Whether or not this movement will succeed—it has a difficult task in the face of concerted resistance by American oligarchs of both political parties—remains to be seen. But, sparked by a growing cadre of talented spokespeople like the three I have mentioned here, its chance of creating an effective counter to the monied movement of “reform” grows daily.

Anyone who wants to understand this movement, to be involved in it, to counter it, or just to observe it intelligently, would do well to read Naison’s book. All of us should want to: the conflict between the “reformers” and this new mass movement may well prove to be central to the American history of the next few years.

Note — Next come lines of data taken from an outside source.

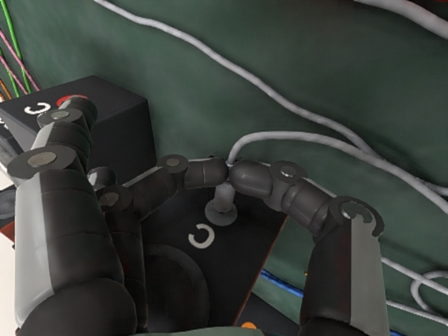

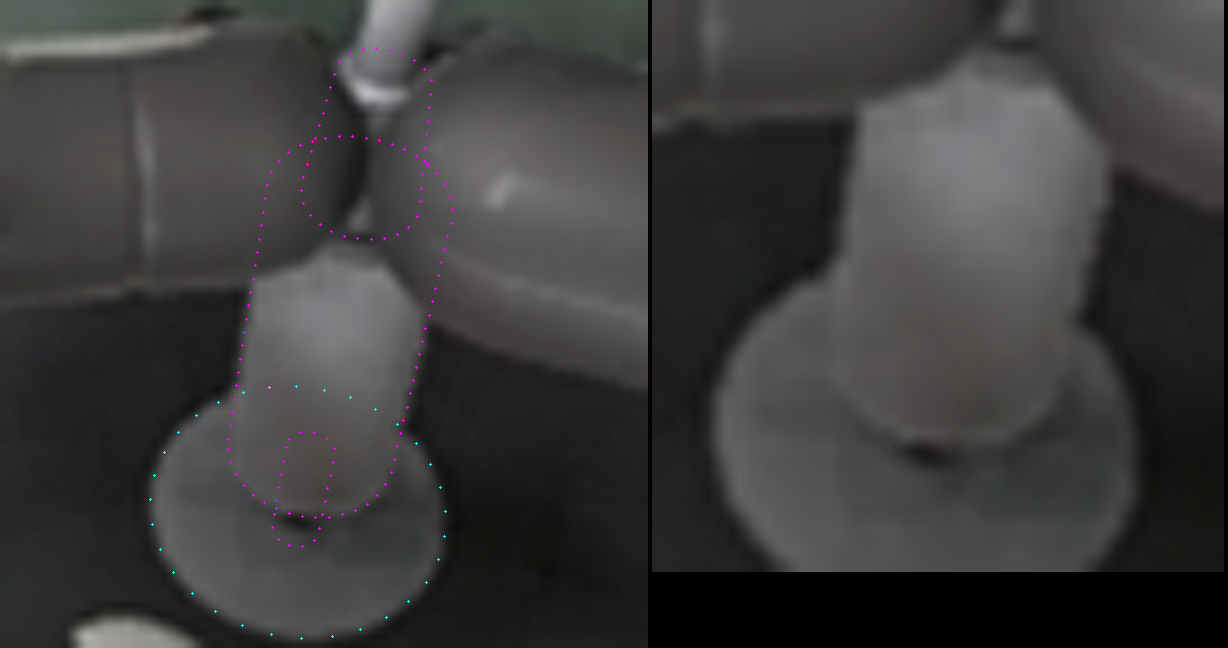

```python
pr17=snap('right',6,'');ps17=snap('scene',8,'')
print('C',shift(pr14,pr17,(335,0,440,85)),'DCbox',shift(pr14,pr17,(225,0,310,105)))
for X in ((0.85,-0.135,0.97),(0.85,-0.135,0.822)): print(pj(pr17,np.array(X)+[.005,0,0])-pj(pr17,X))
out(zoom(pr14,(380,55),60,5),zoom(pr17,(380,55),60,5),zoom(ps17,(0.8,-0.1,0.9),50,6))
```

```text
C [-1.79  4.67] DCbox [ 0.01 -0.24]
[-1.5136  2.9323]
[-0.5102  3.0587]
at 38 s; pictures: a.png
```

2 thoughts on “Badass Mark Naison and the Growing Conflict in American Education: A Book Review

  1. Hi – See my October 2013 story, “How Segregation Helped Create The Religious Right and the School Privatization Movement” ( http://www.talk2action.org/story/2013/10/18/13397/601 ) for some material relevant to the comment that the privatization/voucher movement is “promoting “the re-creation of a dual school system” as diabolic as that destroyed more than half a century ago in Brown v. Board of Education”.

  2. Reblogged this on As the Adjunctiverse Turns and commented:
    Here’s a good 2014 review article of Mark Naison’s book reflecting on the history of public education, corporatist “reform” and rising resistance. Both are well worth revisiting and as relevant now as when they originally appeared last year. Just yesterday Mark Naison wrote:

    “Within five years, public education will be virtually eliminated in many of the nation’s cities, replaced by charter schools, and online schools. The results will fall somewhere between tragic and disappointing if rents continue to rise, wages fall, and if most of the new jobs created are minimum wage or part time and without benefits. But that’s OK. Think of all the money saved in pension costs and all the profits made in real estate investments. At least somebody gained from this “education revolution.” Just not the people who it was allegedly intended to help.”